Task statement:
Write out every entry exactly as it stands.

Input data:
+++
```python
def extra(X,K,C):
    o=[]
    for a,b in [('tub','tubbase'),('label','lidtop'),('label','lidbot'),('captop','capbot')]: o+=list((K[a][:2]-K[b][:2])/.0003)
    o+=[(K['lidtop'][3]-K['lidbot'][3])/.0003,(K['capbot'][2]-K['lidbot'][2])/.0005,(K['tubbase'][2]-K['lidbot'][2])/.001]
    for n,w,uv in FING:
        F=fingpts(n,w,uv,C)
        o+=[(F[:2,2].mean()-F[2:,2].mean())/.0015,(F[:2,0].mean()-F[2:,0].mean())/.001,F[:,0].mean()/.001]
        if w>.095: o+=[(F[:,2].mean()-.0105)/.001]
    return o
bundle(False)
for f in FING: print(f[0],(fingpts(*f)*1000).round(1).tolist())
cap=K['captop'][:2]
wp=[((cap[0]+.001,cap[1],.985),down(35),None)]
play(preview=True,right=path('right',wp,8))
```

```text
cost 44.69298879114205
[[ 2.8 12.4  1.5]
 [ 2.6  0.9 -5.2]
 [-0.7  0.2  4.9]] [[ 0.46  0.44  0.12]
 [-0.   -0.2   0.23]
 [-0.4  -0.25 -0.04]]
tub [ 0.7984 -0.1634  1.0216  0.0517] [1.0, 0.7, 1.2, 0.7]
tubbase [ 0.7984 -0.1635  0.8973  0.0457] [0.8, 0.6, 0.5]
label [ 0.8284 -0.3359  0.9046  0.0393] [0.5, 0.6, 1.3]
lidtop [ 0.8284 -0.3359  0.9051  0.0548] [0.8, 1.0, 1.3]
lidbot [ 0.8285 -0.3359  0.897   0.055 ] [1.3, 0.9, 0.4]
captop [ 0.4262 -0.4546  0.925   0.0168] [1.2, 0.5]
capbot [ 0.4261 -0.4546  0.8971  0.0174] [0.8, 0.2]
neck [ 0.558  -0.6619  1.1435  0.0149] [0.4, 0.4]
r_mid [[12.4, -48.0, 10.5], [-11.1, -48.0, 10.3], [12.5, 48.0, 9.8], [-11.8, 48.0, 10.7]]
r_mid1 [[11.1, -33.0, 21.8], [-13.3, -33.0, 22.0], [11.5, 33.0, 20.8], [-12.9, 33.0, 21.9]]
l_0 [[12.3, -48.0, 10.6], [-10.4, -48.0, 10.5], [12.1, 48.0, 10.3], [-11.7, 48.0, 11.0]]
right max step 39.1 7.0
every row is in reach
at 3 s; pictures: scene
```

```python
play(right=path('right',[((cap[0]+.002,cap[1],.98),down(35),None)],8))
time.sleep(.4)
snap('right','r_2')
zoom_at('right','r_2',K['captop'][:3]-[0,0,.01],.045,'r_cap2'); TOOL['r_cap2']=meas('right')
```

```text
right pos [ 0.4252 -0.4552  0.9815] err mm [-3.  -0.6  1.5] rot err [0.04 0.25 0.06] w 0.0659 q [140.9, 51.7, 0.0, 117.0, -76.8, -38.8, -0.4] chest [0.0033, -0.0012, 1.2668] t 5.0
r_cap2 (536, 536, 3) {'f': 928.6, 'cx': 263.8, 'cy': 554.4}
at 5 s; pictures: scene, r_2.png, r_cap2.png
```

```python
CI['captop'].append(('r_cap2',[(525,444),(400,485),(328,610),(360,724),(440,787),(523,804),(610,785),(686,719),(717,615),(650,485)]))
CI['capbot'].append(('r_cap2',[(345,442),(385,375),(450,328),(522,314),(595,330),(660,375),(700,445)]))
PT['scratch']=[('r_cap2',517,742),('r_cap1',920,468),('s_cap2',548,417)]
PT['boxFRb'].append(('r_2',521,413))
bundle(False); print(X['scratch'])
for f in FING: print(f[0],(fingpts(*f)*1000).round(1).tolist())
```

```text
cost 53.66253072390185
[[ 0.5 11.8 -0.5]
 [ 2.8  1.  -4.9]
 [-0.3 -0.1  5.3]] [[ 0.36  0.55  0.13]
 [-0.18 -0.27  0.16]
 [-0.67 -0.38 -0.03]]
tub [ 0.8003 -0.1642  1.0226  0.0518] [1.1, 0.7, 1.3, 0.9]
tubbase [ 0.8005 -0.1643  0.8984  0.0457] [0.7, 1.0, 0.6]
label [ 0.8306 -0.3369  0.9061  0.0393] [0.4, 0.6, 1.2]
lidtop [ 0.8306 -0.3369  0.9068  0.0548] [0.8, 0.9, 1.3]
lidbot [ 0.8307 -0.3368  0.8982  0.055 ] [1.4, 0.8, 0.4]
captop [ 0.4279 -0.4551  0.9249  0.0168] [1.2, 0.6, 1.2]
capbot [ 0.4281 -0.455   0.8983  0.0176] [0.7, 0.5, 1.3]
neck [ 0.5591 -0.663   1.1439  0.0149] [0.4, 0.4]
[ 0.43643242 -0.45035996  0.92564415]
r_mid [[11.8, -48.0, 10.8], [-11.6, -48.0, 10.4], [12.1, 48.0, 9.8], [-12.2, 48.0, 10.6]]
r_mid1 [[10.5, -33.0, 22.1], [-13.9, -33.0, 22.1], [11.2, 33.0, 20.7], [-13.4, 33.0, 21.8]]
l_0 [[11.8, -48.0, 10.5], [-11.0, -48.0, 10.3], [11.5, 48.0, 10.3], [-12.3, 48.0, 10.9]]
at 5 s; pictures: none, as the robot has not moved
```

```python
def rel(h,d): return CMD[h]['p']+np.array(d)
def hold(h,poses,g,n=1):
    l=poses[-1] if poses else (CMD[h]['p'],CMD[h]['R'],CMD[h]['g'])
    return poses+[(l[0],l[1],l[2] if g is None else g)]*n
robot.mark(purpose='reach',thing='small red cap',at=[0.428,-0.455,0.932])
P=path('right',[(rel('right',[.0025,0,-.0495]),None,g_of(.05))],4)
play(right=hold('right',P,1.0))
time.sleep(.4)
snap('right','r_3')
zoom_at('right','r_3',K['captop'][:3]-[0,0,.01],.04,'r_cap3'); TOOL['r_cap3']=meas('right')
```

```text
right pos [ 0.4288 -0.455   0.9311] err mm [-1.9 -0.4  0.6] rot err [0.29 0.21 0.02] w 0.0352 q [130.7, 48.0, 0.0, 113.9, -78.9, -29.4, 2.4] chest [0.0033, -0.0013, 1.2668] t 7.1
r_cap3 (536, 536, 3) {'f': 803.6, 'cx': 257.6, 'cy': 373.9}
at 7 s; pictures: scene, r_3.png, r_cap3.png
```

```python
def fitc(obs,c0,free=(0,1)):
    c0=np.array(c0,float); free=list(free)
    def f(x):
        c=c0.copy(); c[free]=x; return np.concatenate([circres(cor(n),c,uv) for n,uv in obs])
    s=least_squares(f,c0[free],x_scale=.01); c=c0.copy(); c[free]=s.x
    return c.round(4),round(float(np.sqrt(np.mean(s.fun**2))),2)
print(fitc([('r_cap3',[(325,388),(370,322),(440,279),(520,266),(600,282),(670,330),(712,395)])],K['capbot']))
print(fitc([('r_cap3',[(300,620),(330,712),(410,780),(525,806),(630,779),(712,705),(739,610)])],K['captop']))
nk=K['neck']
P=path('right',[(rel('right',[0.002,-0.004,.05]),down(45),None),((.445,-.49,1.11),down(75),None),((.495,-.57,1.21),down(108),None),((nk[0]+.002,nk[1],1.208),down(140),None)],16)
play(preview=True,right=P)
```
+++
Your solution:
```python
def extra(X,K,C):
    o=[]
    for a,b in [('tub','tubbase'),('label','lidtop'),('label','lidbot'),('captop','capbot')]: o+=list((K[a][:2]-K[b][:2])/.0003)
    o+=[(K['lidtop'][3]-K['lidbot'][3])/.0003,(K['capbot'][2]-K['lidbot'][2])/.0005,(K['tubbase'][2]-K['lidbot'][2])/.001]
    for n,w,uv in FING:
        F=fingpts(n,w,uv,C)
        o+=[(F[:2,2].mean()-F[2:,2].mean())/.0015,(F[:2,0].mean()-F[2:,0].mean())/.001,F[:,0].mean()/.001]
        if w>.095: o+=[(F[:,2].mean()-.0105)/.001]
    return o
bundle(False)
for f in FING: print(f[0],(fingpts(*f)*1000).round(1).tolist())
cap=K['captop'][:2]
wp=[((cap[0]+.001,cap[1],.985),down(35),None)]
play(preview=True,right=path('right',wp,8))
```

```text
cost 44.69298879114205
[[ 2.8 12.4  1.5]
 [ 2.6  0.9 -5.2]
 [-0.7  0.2  4.9]] [[ 0.46  0.44  0.12]
 [-0.   -0.2   0.23]
 [-0.4  -0.25 -0.04]]
tub [ 0.7984 -0.1634  1.0216  0.0517] [1.0, 0.7, 1.2, 0.7]
tubbase [ 0.7984 -0.1635  0.8973  0.0457] [0.8, 0.6, 0.5]
label [ 0.8284 -0.3359  0.9046  0.0393] [0.5, 0.6, 1.3]
lidtop [ 0.8284 -0.3359  0.9051  0.0548] [0.8, 1.0, 1.3]
lidbot [ 0.8285 -0.3359  0.897   0.055 ] [1.3, 0.9, 0.4]
captop [ 0.4262 -0.4546  0.925   0.0168] [1.2, 0.5]
capbot [ 0.4261 -0.4546  0.8971  0.0174] [0.8, 0.2]
neck [ 0.558  -0.6619  1.1435  0.0149] [0.4, 0.4]
r_mid [[12.4, -48.0, 10.5], [-11.1, -48.0, 10.3], [12.5, 48.0, 9.8], [-11.8, 48.0, 10.7]]
r_mid1 [[11.1, -33.0, 21.8], [-13.3, -33.0, 22.0], [11.5, 33.0, 20.8], [-12.9, 33.0, 21.9]]
l_0 [[12.3, -48.0, 10.6], [-10.4, -48.0, 10.5], [12.1, 48.0, 10.3], [-11.7, 48.0, 11.0]]
right max step 39.1 7.0
every row is in reach
at 3 s; pictures: scene
```

```python
play(right=path('right',[((cap[0]+.002,cap[1],.98),down(35),None)],8))
time.sleep(.4)
snap('right','r_2')
zoom_at('right','r_2',K['captop'][:3]-[0,0,.01],.045,'r_cap2'); TOOL['r_cap2']=meas('right')
```

```text
right pos [ 0.4252 -0.4552  0.9815] err mm [-3.  -0.6  1.5] rot err [0.04 0.25 0.06] w 0.0659 q [140.9, 51.7, 0.0, 117.0, -76.8, -38.8, -0.4] chest [0.0033, -0.0012, 1.2668] t 5.0
r_cap2 (536, 536, 3) {'f': 928.6, 'cx': 263.8, 'cy': 554.4}
at 5 s; pictures: scene, r_2.png, r_cap2.png
```

```python
CI['captop'].append(('r_cap2',[(525,444),(400,485),(328,610),(360,724),(440,787),(523,804),(610,785),(686,719),(717,615),(650,485)]))
CI['capbot'].append(('r_cap2',[(345,442),(385,375),(450,328),(522,314),(595,330),(660,375),(700,445)]))
PT['scratch']=[('r_cap2',517,742),('r_cap1',920,468),('s_cap2',548,417)]
PT['boxFRb'].append(('r_2',521,413))
bundle(False); print(X['scratch'])
for f in FING: print(f[0],(fingpts(*f)*1000).round(1).tolist())
```

```text
cost 53.66253072390185
[[ 0.5 11.8 -0.5]
 [ 2.8  1.  -4.9]
 [-0.3 -0.1  5.3]] [[ 0.36  0.55  0.13]
 [-0.18 -0.27  0.16]
 [-0.67 -0.38 -0.03]]
tub [ 0.8003 -0.1642  1.0226  0.0518] [1.1, 0.7, 1.3, 0.9]
tubbase [ 0.8005 -0.1643  0.8984  0.0457] [0.7, 1.0, 0.6]
label [ 0.8306 -0.3369  0.9061  0.0393] [0.4, 0.6, 1.2]
lidtop [ 0.8306 -0.3369  0.9068  0.0548] [0.8, 0.9, 1.3]
lidbot [ 0.8307 -0.3368  0.8982  0.055 ] [1.4, 0.8, 0.4]
captop [ 0.4279 -0.4551  0.9249  0.0168] [1.2, 0.6, 1.2]
capbot [ 0.4281 -0.455   0.8983  0.0176] [0.7, 0.5, 1.3]
neck [ 0.5591 -0.663   1.1439  0.0149] [0.4, 0.4]
[ 0.43643242 -0.45035996  0.92564415]
r_mid [[11.8, -48.0, 10.8], [-11.6, -48.0, 10.4], [12.1, 48.0, 9.8], [-12.2, 48.0, 10.6]]
r_mid1 [[10.5, -33.0, 22.1], [-13.9, -33.0, 22.1], [11.2, 33.0, 20.7], [-13.4, 33.0, 21.8]]
l_0 [[11.8, -48.0, 10.5], [-11.0, -48.0, 10.3], [11.5, 48.0, 10.3], [-12.3, 48.0, 10.9]]
at 5 s; pictures: none, as the robot has not moved
```

```python
def rel(h,d): return CMD[h]['p']+np.array(d)
def hold(h,poses,g,n=1):
    l=poses[-1] if poses else (CMD[h]['p'],CMD[h]['R'],CMD[h]['g'])
    return poses+[(l[0],l[1],l[2] if g is None else g)]*n
robot.mark(purpose='reach',thing='small red cap',at=[0.428,-0.455,0.932])
P=path('right',[(rel('right',[.0025,0,-.0495]),None,g_of(.05))],4)
play(right=hold('right',P,1.0))
time.sleep(.4)
snap('right','r_3')
zoom_at('right','r_3',K['captop'][:3]-[0,0,.01],.04,'r_cap3'); TOOL['r_cap3']=meas('right')
```

```text
right pos [ 0.4288 -0.455   0.9311] err mm [-1.9 -0.4  0.6] rot err [0.29 0.21 0.02] w 0.0352 q [130.7, 48.0, 0.0, 113.9, -78.9, -29.4, 2.4] chest [0.0033, -0.0013, 1.2668] t 7.1
r_cap3 (536, 536, 3) {'f': 803.6, 'cx': 257.6, 'cy': 373.9}
at 7 s; pictures: scene, r_3.png, r_cap3.png
```

```python
def fitc(obs,c0,free=(0,1)):
    c0=np.array(c0,float); free=list(free)
    def f(x):
        c=c0.copy(); c[free]=x; return np.concatenate([circres(cor(n),c,uv) for n,uv in obs])
    s=least_squares(f,c0[free],x_scale=.01); c=c0.copy(); c[free]=s.x
    return c.round(4),round(float(np.sqrt(np.mean(s.fun**2))),2)
print(fitc([('r_cap3',[(325,388),(370,322),(440,279),(520,266),(600,282),(670,330),(712,395)])],K['capbot']))
print(fitc([('r_cap3',[(300,620),(330,712),(410,780),(525,806),(630,779),(712,705),(739,610)])],K['captop']))
nk=K['neck']
P=path('right',[(rel('right',[0.002,-0.004,.05]),down(45),None),((.445,-.49,1.11),down(75),None),((.495,-.57,1.21),down(108),None),((nk[0]+.002,nk[1],1.208),down(140),None)],16)
play(preview=True,right=P)
```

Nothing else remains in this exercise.